第1延伸手段:前記フィルムを、前記広幅ベルトからはく離した後に、延伸する。
第1トリミング手段:少なくとも前記第2ベルト上で形成された前記フィルムの部分の一部を残して、前記第1延伸工程において延伸された前記フィルムの幅手方向の端部をトリミングする。
第2延伸手段:前記接合部上で形成された前記フィルムの部分の、少なくとも一部を、クリップで挟み、前記フィルムを延伸する。
第2トリミング手段:前記第2延伸工程において延伸された前記フィルムの、前記接合部上で形成されたフィルムの部分を含む幅手方向の端部をトリミングする。
【0015】
7.複数のベルトを接合した広幅ベルトを有するフィルムの製造システムであって、
前記広幅ベルトが、第1ベルトの幅手方向の端部に、少なくとも第2ベルトを、接合部で接合したベルトであり、
下記手段を有する
ことを特徴とするフィルムの製造システム。
流延手段:前記広幅ベルトを用いて、フィルム製造用のドープをフィルムに形成する。
第1延伸手段:前記フィルムを、前記広幅ベルトからはく離した後に、延伸する。
第1トリミング手段:少なくとも前記第2ベルト上で形成された前記フィルムの部分の一部を残して、前記第1延伸工程において延伸された前記フィルムの幅手方向の端部をトリミングする。
第2延伸手段:前記接合部上で形成された前記フィルムの部分の、少なくとも一部を、クリップで挟み、前記フィルムを延伸する。
第2トリミング手段:前記第2延伸工程において延伸された前記フィルムの、前記接合部上で形成されたフィルムの部分を含む幅手方向の端部をトリミングする。
【発明の効果】
【0016】
本発明の上記手段により、生産収率を向上させたフィルムの製造方法、フィルムの製造装置及びフィルムの製造システムを提供することができる。
【0017】
本発明の効果の発現機構又は作用機構については、明確にはなっていないが、以下のように推察している。
【0018】
本発明に係る広幅ベルトは、第1ベルトの幅手方向の端部にベルトを接合して作製される。溶接等の加工によりベルトを接合するため、ベルトの接合部は、その他の部分と比較して、異なる物性を示しやすい。これと連動して、広幅ベルトにドープを流延し、形成されるフィルムにおいても、接合部上で形成されたフィルムの部分は、その他の部分と比較して異なる物性を示しやすい。
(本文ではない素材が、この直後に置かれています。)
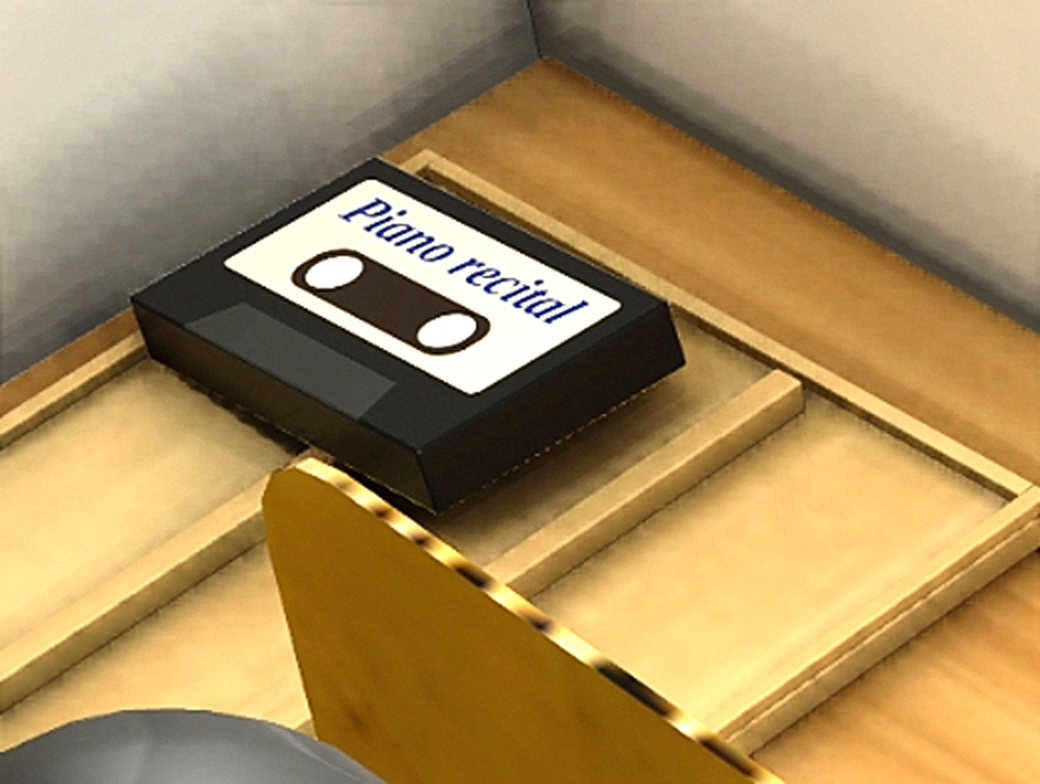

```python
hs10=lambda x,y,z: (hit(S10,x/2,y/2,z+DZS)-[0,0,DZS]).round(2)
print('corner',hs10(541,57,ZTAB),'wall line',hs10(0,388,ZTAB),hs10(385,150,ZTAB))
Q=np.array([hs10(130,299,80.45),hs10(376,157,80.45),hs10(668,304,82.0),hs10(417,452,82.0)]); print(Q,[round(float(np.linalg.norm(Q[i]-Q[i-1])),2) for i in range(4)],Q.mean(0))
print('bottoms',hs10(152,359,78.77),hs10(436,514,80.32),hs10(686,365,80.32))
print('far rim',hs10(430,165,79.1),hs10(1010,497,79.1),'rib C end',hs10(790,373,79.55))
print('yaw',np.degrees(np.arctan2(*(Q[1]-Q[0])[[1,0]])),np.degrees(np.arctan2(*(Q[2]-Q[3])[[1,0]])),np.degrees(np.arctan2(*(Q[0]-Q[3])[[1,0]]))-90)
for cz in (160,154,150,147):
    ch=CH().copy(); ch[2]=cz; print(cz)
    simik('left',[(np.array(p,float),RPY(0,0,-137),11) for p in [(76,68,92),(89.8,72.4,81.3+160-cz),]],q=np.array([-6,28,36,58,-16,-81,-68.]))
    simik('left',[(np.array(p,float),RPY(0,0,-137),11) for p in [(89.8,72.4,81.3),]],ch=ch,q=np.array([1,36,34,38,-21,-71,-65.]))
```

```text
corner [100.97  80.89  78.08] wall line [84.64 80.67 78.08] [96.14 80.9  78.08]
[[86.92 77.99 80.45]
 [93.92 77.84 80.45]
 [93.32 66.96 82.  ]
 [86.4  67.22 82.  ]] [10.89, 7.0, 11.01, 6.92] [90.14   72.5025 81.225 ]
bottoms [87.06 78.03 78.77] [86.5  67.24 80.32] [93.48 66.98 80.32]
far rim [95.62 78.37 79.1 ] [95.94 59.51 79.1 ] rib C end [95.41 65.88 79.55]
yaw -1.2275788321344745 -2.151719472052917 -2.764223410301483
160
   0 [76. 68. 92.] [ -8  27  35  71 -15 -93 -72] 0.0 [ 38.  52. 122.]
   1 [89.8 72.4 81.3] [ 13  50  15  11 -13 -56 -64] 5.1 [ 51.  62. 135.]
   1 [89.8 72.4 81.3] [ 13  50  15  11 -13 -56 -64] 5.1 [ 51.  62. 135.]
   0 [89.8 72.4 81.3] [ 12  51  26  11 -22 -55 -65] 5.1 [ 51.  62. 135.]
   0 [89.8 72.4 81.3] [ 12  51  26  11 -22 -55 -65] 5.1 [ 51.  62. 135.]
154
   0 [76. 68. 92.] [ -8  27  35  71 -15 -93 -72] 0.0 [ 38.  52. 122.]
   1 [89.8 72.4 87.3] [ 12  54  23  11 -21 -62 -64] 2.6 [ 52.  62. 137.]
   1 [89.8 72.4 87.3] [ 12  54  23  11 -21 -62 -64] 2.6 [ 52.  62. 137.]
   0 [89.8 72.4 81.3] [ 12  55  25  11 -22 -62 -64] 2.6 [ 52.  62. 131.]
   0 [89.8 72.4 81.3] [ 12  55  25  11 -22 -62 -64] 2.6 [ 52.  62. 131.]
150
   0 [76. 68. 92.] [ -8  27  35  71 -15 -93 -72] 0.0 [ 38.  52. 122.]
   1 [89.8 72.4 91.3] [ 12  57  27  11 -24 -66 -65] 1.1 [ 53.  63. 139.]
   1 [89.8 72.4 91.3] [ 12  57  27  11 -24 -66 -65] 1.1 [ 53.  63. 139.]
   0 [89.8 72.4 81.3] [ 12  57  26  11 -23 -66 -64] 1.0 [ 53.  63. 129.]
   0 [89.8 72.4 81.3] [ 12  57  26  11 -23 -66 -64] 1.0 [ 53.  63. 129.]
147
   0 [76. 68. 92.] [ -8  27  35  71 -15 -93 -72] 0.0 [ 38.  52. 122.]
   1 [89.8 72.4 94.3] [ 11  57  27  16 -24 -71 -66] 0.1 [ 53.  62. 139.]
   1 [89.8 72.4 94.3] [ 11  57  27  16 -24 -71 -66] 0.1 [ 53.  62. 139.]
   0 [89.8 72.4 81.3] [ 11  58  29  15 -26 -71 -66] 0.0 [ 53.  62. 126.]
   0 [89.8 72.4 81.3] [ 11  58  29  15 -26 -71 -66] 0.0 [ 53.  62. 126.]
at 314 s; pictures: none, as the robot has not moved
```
接合部上で形成されたフィルムの部分について、物性を確認したところ、その他の部分と比較して、延伸工程において、クリップで把持しやすいことがわかった。
【0019】
また、前述のとおり、アセチルセルロースを含有するフィルムは、比較的硬く、延伸工程において、クリップで十分に把持しづらい。しかし、このようなフィルムの、接合部上で形成されるフィルムの部分は、比較的クリップで把持しやすく、延伸しやすい。これにより、フィルムがクリップから抜けたり、破断したりするのを抑制し、生産収率を向上できると考えられる。
【図面の簡単な説明】
【0020】
【
図1】第1ベルト、第2ベルト及び第3ベルトを接合して作製された広幅ベルトを上から見た模式図
【
図2】広幅ベルト上で形成されるフィルムについての説明図
【
図3】広幅ベルトを用いて形成したフィルムを、延伸及びトリミングをする工程についての説明図
【
図4】広幅ベルトを用いて形成したフィルムを、延伸及びトリミングをする工程についての説明図
【
図5】第1トリミング工程におけるトリミング位置の説明図
【
図6】トリミング工程に用いられるスリッティング装置の一例の要部拡大斜視図
【
図7】第2延伸工程における、クリップを用いるテンター法での延伸の断面模式図
【
図9】本発明の実施例において用いられる用語及び記号の説明図
【
図10】本発明の実施例において用いられる用語及び記号の説明図
【発明を実施するための形態】
【0021】
本発明のフィルムの製造方法は、複数のベルトを接合した広幅ベルトを用いるフィルムの製造方法であって、フィルム製造用のドープが、アセチル基の置換度が2.3~3.0の範囲内であるアセチルセルロースを含有し、前記広幅ベルトが、第1ベルトの幅手方向の端部に、少なくとも第2ベルトを、接合部で接合したベルトであり、下記工程を有することを特徴とする。
【0022】
流延工程:前記広幅ベルトを用いて、前記ドープをフィルムに形成する。
第1延伸工程:前記フィルムを、前記広幅ベルトからはく離した後に、延伸する。
第1トリミング工程:少なくとも前記第2ベルト上で形成された前記フィルムの部分の一部を残して、前記第1延伸工程において延伸された前記フィルムの幅手方向の端部をトリミングする。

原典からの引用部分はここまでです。